Jujur,
sejak jatuh cinta melandaku, aku jadi berubah. Jatuh cinta yang melemahkan
sekaligus menguatkan. Dua kata kerja yang berseberangan bahkan bisa disatukan
oleh frase bernama jatuh cinta.
Aku
mencintaimu, sungguh. Apa yang indah dari jatuh cinta kepadamu? Adalah ketika
senyummu menyetujui perihal perasaanku yang akan bebas bertengger di
semenanjung dadamu. Kemudian kamu yang memperbolehkan hati ini berteman dekat
dengan hatimu. Indah bukan?
Tanpamu
apalah arti keberadaanku. Aku tahu, ini berlebihan. namun sekali lagi
kusampaikan. Begitulah rasanya. Pahit yang terasa madu, getir yang candu,
bahkan aku merasakan letih yang selalu mau lagi dan lagi. Jatuh cinta padamu membuatku
bekerja dua kali pada satu aktivitas yang kulakukan. Pertama untuk benar-benar
mengerjakan, kedua untuk memastikan kembali bahwa ini akan terlihat baik di
matamu. Benarkah?
Benarkah
jatuh cinta hampir selalu keluar dari jalur-jalur keserasian. Aku tak pernah
selalu membenarkan. Namun ini terjadi pada kronologi jatuh cinta yang kualami.
Ia benar-benar anomali yang menyesakkan. Berseberangan dari indeks kebahagiaan.

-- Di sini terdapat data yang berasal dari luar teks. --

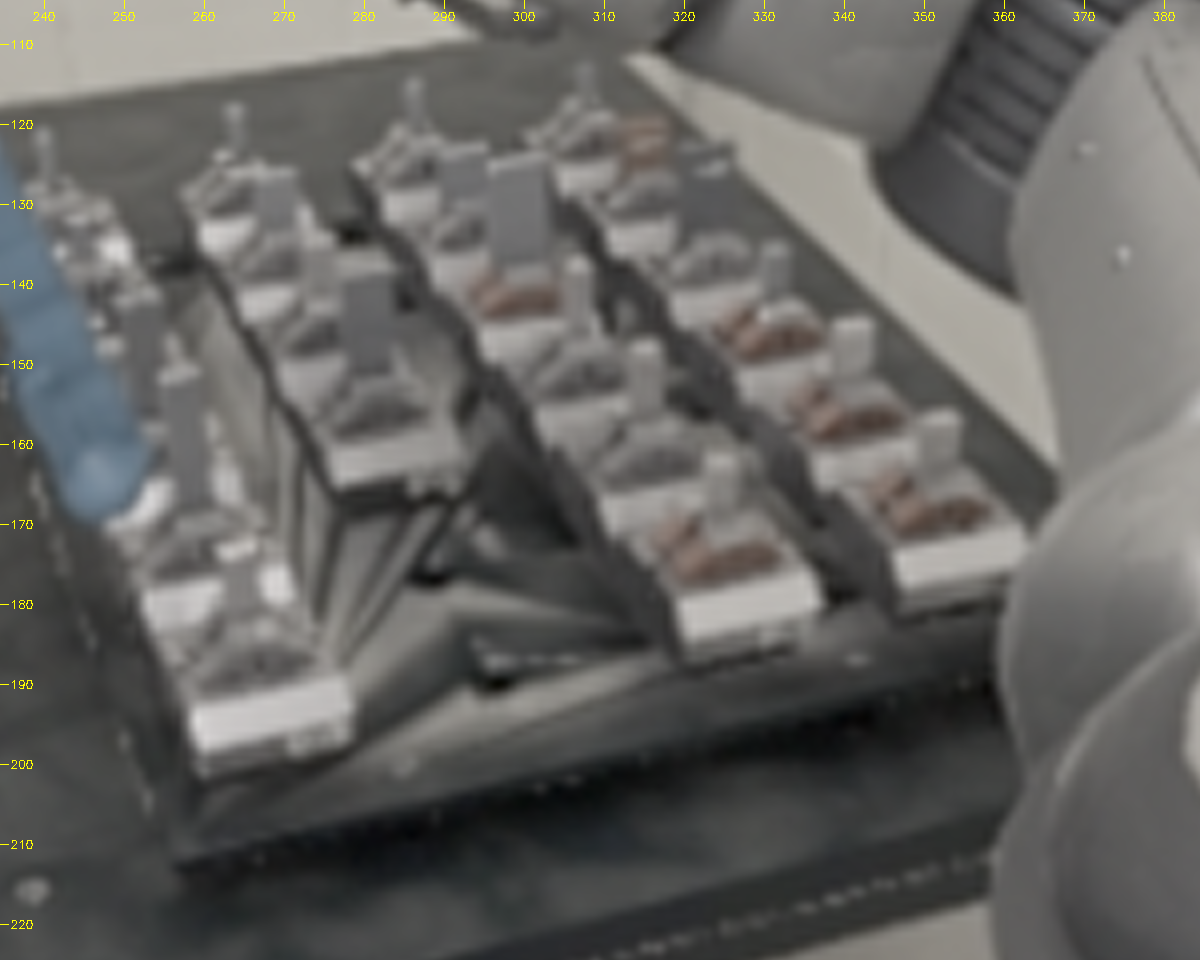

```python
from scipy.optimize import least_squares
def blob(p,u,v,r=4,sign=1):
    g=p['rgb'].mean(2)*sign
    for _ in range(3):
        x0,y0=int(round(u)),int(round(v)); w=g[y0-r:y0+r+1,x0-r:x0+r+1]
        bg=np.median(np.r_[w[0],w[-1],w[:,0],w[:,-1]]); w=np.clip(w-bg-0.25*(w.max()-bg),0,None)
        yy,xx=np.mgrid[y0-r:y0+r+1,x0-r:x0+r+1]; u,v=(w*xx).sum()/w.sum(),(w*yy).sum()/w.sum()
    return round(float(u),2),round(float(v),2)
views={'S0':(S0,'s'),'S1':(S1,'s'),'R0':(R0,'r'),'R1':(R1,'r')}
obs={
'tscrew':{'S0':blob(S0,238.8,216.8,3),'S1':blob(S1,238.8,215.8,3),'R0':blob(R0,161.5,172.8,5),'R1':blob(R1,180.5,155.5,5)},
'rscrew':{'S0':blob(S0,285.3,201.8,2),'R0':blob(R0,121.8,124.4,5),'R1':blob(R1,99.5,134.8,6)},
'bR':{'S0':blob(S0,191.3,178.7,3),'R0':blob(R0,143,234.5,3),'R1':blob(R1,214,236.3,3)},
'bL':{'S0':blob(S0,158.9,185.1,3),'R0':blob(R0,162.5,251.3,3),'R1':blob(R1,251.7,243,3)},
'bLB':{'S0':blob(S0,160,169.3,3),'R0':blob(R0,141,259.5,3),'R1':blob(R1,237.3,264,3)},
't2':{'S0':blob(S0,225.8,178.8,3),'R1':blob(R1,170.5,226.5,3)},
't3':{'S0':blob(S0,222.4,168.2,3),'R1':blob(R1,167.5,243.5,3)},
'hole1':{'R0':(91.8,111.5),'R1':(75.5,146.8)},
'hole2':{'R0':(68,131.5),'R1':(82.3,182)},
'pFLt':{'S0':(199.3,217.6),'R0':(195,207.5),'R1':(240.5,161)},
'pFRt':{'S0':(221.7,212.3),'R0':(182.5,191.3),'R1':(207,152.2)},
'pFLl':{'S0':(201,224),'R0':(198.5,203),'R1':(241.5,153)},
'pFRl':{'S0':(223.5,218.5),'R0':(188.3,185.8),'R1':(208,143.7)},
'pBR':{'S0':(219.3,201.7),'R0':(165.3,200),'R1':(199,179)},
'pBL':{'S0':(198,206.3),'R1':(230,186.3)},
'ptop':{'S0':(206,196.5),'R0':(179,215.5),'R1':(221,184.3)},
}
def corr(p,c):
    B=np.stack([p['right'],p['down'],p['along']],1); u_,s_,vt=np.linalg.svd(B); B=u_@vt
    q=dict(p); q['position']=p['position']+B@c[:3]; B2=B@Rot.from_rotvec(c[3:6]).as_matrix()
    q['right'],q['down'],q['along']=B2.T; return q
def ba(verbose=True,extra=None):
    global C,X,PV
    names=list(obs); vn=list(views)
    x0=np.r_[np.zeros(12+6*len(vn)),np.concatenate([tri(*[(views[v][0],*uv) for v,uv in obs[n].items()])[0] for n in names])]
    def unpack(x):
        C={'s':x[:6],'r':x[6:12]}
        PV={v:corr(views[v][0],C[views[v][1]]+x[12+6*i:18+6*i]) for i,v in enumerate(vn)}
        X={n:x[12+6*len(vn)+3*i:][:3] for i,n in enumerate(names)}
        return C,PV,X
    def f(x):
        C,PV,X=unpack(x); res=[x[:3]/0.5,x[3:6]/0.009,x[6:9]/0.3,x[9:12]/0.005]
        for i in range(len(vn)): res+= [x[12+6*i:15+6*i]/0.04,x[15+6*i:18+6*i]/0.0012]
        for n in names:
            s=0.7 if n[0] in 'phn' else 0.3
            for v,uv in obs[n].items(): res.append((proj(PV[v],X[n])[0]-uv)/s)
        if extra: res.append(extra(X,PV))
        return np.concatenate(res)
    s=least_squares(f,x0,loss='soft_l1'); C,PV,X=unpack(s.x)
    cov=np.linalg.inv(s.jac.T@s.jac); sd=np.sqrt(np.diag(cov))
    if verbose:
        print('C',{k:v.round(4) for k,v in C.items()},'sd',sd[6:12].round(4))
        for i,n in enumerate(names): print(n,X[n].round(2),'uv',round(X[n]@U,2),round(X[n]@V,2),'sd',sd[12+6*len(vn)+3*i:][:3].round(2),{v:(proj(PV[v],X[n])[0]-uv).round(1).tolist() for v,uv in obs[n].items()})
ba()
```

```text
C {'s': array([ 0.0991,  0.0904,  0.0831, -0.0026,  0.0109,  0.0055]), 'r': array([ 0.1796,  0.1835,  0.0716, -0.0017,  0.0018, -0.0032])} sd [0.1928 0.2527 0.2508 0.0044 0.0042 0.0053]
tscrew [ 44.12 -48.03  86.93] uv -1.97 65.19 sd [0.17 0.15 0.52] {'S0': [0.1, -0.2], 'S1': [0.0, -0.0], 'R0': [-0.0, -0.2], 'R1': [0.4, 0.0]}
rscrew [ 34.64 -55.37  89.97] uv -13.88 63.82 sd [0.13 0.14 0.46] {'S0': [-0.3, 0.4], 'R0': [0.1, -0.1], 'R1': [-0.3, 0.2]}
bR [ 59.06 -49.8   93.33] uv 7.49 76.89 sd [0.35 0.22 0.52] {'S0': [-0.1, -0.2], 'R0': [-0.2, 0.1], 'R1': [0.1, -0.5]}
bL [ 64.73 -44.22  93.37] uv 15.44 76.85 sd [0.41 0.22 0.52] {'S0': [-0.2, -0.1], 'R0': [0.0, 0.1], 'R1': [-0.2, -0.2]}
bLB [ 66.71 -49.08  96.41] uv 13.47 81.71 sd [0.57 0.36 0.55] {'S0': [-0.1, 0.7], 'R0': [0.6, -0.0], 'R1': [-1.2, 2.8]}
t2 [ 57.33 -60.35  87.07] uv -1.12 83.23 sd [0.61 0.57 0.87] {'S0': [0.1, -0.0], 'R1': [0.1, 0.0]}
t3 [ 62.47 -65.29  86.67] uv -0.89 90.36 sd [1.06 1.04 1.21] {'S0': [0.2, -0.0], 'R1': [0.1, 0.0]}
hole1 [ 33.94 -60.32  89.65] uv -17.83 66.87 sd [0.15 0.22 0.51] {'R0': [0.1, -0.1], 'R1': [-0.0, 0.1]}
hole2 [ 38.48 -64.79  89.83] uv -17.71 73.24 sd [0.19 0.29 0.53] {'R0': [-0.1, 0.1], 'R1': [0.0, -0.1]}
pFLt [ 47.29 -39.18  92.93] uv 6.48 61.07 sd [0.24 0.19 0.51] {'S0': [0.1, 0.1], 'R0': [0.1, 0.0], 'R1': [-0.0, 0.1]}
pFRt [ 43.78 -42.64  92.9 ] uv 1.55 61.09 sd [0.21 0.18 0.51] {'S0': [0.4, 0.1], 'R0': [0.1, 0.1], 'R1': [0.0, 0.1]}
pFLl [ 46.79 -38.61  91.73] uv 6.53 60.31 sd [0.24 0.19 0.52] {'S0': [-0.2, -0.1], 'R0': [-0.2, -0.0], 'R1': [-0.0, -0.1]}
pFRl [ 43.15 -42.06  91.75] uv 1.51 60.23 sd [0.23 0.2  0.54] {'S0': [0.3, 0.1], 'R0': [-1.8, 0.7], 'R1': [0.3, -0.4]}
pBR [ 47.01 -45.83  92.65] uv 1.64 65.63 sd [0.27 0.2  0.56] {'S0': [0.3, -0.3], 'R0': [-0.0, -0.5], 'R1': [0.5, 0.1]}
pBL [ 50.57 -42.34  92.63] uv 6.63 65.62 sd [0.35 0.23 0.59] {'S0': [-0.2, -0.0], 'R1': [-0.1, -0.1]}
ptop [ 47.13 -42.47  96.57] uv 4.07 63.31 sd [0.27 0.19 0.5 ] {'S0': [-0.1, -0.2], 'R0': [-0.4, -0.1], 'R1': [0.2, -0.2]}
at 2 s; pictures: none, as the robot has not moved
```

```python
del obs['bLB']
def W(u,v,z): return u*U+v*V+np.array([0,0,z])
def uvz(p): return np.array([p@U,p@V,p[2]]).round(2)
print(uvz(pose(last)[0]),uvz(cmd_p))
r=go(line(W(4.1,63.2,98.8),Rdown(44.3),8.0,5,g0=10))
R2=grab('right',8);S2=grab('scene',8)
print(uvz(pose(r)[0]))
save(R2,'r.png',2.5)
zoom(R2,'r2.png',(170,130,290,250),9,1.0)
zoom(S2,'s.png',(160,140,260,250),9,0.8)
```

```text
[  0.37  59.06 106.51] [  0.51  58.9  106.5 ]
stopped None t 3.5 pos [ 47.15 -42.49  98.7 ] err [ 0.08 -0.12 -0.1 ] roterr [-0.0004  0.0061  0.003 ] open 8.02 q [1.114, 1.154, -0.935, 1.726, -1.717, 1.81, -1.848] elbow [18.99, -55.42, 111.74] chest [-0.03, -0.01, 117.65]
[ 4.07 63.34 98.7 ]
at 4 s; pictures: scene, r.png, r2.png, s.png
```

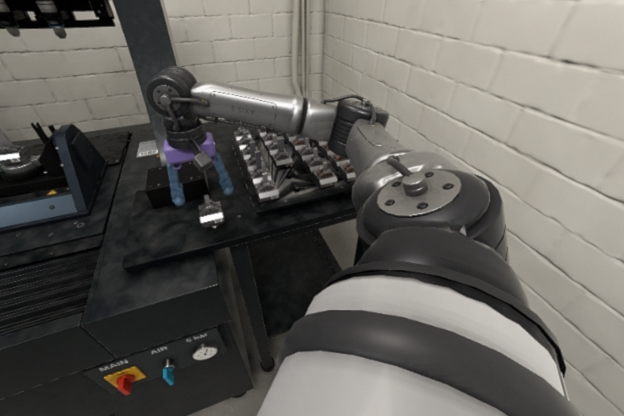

Bahkan suatu ketika aku pernah berada pada kondisi paling ragu untuk meyakinkan
benarkah ini jatuh cinta atau luka belaka. Namun sampai pada pertahananku yang
semakin dalam, aku yakini bahwa ini cinta. Ini jatuh cinta. Bukan ia yang
salah, hanya terkadang aku kurang sabar menapaki pendakian-pendakian ini.
Pada
satu kondisi, jatuh cinta menjadikanku paling khawatir. Jika aku terpisah
darimu, maka aku juga akan terpisah dari diriku. Aku bukan siapa-siapa tanpa
dirimu. Pada kondisi lain, aku hanya ingin serius mencintaimu, bukan
mengkhawatirkanmu berlebihan. Sebab mengkhawatirkanmu ialah masa sulit pada
hari-hari yang juga makin pelik. Namun sayangnya jatuh cinta dan kekhawatiran
mirip sekali dengan dua sisi mata uang. Aku mencintaimu, berarti aku siap untuk
mengkhawatirkanmu.
Aku
bukan siapa-siapa tanpa dirimu. Jika pada akhirnya kita tak bersama, jujur, aku
belum menyusun satu siasatpun untuk melanjutkan kehidupan ini. Jika pada
akhirnya kita harus berpisah untuk kebaikan-kebaikan, aku mencoba ikhlas. Namun
sekali lagi, aku belum tahu harus ke mana, dengan siapa yang lain, dan apa-apa
yang harus kulakukan.
Ada
hampa di sana. Yang kurasakan, jatuh cinta telah membuatku menemukan cara
melawan hampa. Ia mungkin tak jujur pada kata-kata, namun jatuh cinta selalu
hidup pada bahasa tubuh yang sering mendadak salah tingkah, pandangan mata yang
tiba-tiba jadi pemalu, dan hati yang selalu bergemuruh tak menentu.